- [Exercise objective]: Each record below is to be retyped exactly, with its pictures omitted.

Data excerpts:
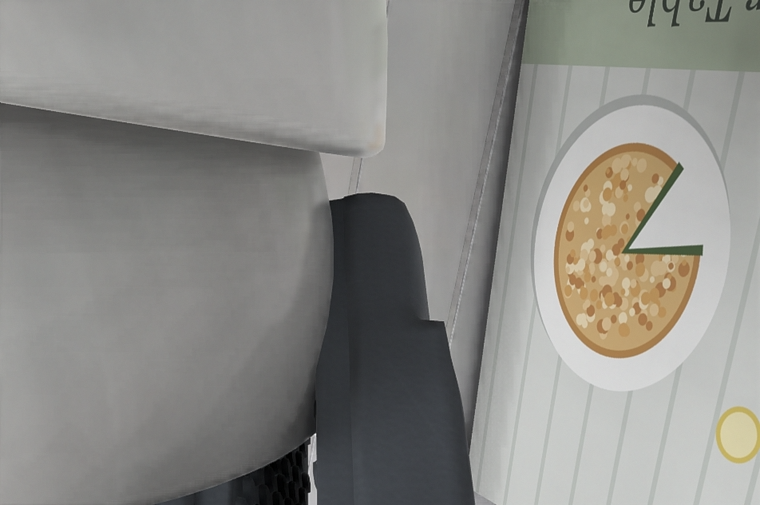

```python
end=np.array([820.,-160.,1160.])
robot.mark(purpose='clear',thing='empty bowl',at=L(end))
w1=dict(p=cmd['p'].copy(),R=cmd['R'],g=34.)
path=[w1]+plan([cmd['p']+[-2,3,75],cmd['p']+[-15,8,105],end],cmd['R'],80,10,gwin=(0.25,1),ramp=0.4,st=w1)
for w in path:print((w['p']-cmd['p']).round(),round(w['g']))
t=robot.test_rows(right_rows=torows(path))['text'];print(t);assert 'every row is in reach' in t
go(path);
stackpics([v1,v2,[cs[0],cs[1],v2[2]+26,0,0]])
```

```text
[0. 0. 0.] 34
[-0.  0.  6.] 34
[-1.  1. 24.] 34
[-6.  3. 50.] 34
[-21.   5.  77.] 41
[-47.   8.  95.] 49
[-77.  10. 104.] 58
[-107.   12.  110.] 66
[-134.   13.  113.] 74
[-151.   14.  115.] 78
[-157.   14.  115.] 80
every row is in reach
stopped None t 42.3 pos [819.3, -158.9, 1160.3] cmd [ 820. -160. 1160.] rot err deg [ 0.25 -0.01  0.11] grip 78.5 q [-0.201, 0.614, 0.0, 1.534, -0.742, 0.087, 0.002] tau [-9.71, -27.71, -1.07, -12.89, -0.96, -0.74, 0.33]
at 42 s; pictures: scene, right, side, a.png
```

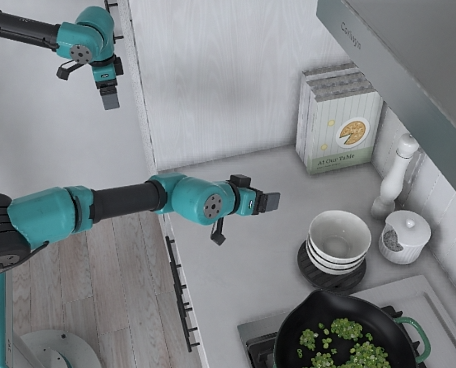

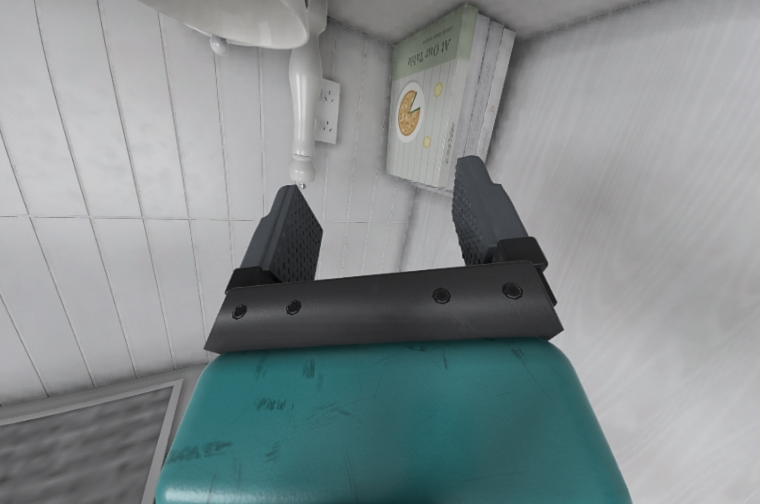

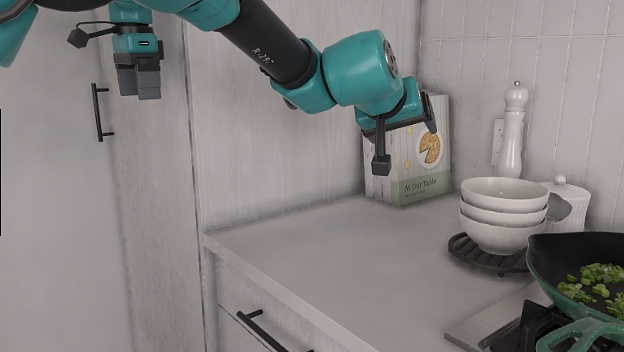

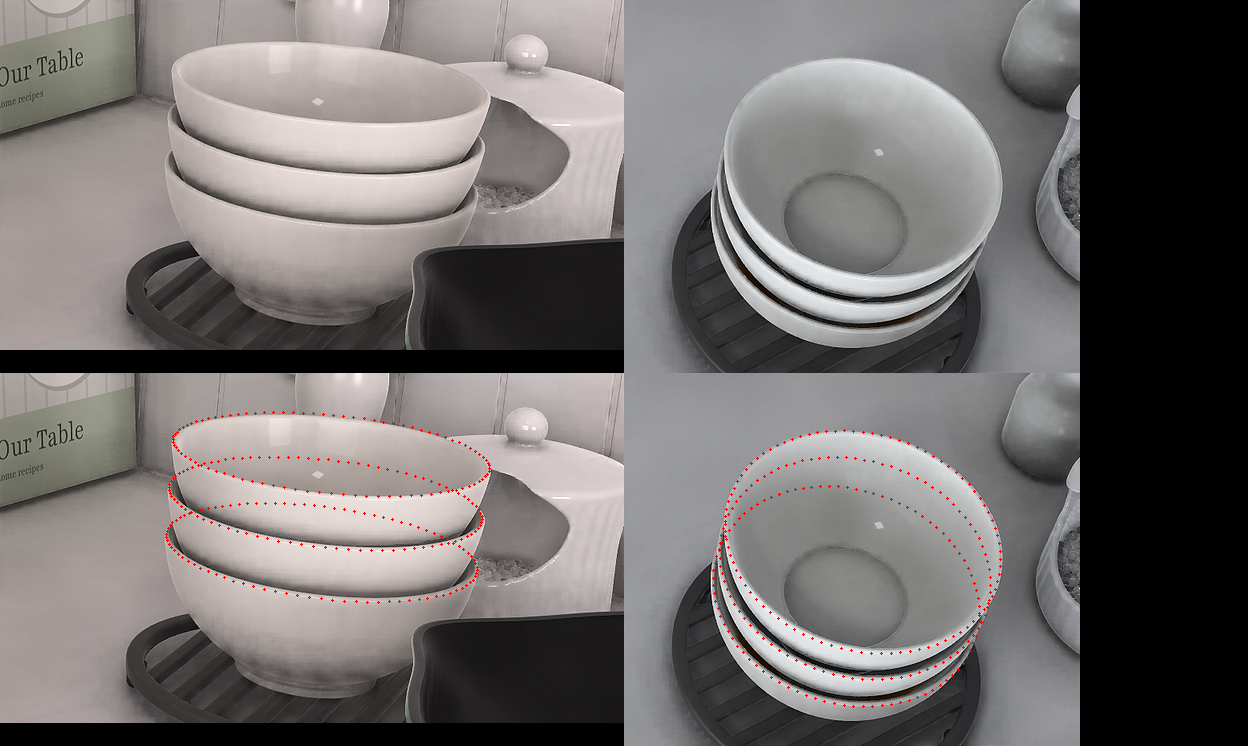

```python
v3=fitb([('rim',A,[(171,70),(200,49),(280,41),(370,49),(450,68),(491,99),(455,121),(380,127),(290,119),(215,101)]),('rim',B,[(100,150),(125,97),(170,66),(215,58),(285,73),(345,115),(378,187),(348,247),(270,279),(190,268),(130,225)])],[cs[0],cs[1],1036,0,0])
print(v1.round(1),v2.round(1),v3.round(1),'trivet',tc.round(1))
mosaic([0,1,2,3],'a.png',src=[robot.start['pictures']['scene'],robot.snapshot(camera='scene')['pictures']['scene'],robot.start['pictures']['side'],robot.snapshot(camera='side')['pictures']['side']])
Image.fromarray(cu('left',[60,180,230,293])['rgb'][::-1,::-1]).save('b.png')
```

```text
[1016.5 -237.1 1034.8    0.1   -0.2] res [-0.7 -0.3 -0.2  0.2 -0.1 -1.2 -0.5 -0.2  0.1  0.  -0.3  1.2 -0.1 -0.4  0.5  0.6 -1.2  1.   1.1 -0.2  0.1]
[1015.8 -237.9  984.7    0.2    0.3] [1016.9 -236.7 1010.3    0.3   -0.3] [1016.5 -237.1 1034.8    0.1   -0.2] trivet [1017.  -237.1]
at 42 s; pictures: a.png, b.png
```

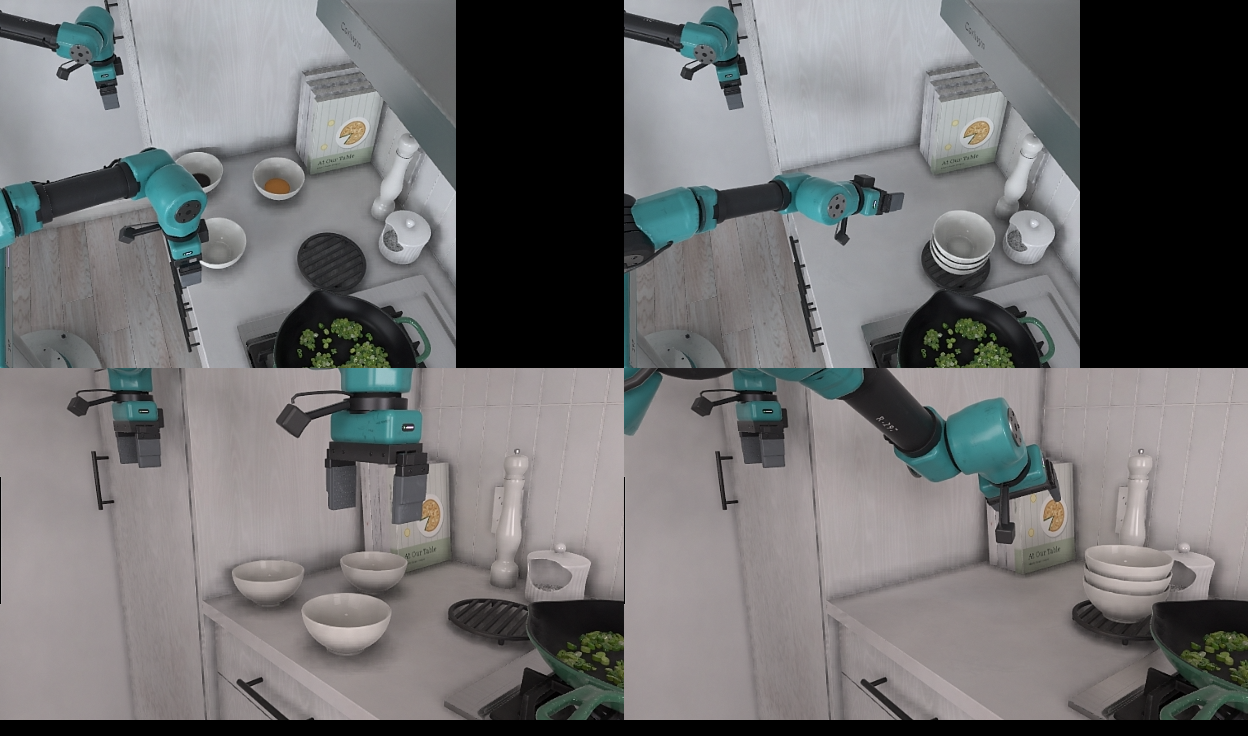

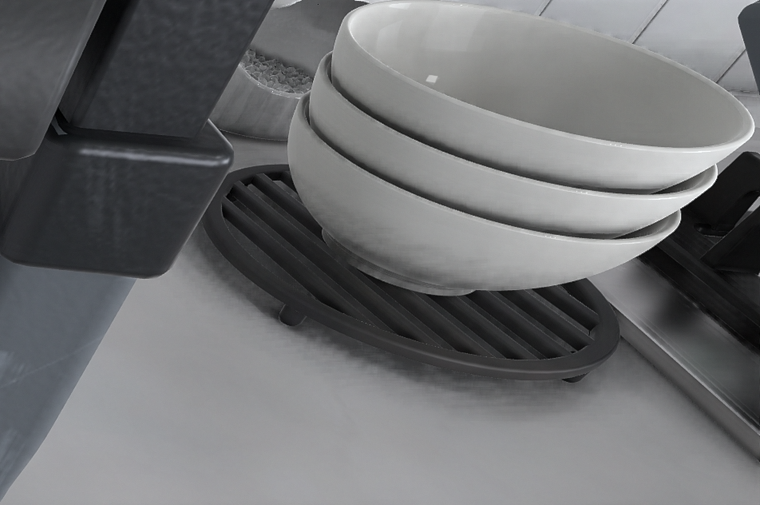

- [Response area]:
```python
end=np.array([820.,-160.,1160.])
robot.mark(purpose='clear',thing='empty bowl',at=L(end))
w1=dict(p=cmd['p'].copy(),R=cmd['R'],g=34.)
path=[w1]+plan([cmd['p']+[-2,3,75],cmd['p']+[-15,8,105],end],cmd['R'],80,10,gwin=(0.25,1),ramp=0.4,st=w1)
for w in path:print((w['p']-cmd['p']).round(),round(w['g']))
t=robot.test_rows(right_rows=torows(path))['text'];print(t);assert 'every row is in reach' in t
go(path);
stackpics([v1,v2,[cs[0],cs[1],v2[2]+26,0,0]])
```

```text
[0. 0. 0.] 34
[-0.  0.  6.] 34
[-1.  1. 24.] 34
[-6.  3. 50.] 34
[-21.   5.  77.] 41
[-47.   8.  95.] 49
[-77.  10. 104.] 58
[-107.   12.  110.] 66
[-134.   13.  113.] 74
[-151.   14.  115.] 78
[-157.   14.  115.] 80
every row is in reach
stopped None t 42.3 pos [819.3, -158.9, 1160.3] cmd [ 820. -160. 1160.] rot err deg [ 0.25 -0.01  0.11] grip 78.5 q [-0.201, 0.614, 0.0, 1.534, -0.742, 0.087, 0.002] tau [-9.71, -27.71, -1.07, -12.89, -0.96, -0.74, 0.33]
at 42 s; pictures: scene, right, side, a.png
```





```python
v3=fitb([('rim',A,[(171,70),(200,49),(280,41),(370,49),(450,68),(491,99),(455,121),(380,127),(290,119),(215,101)]),('rim',B,[(100,150),(125,97),(170,66),(215,58),(285,73),(345,115),(378,187),(348,247),(270,279),(190,268),(130,225)])],[cs[0],cs[1],1036,0,0])
print(v1.round(1),v2.round(1),v3.round(1),'trivet',tc.round(1))
mosaic([0,1,2,3],'a.png',src=[robot.start['pictures']['scene'],robot.snapshot(camera='scene')['pictures']['scene'],robot.start['pictures']['side'],robot.snapshot(camera='side')['pictures']['side']])
Image.fromarray(cu('left',[60,180,230,293])['rgb'][::-1,::-1]).save('b.png')
```

```text
[1016.5 -237.1 1034.8    0.1   -0.2] res [-0.7 -0.3 -0.2  0.2 -0.1 -1.2 -0.5 -0.2  0.1  0.  -0.3  1.2 -0.1 -0.4  0.5  0.6 -1.2  1.   1.1 -0.2  0.1]
[1015.8 -237.9  984.7    0.2    0.3] [1016.9 -236.7 1010.3    0.3   -0.3] [1016.5 -237.1 1034.8    0.1   -0.2] trivet [1017.  -237.1]
at 42 s; pictures: a.png, b.png
```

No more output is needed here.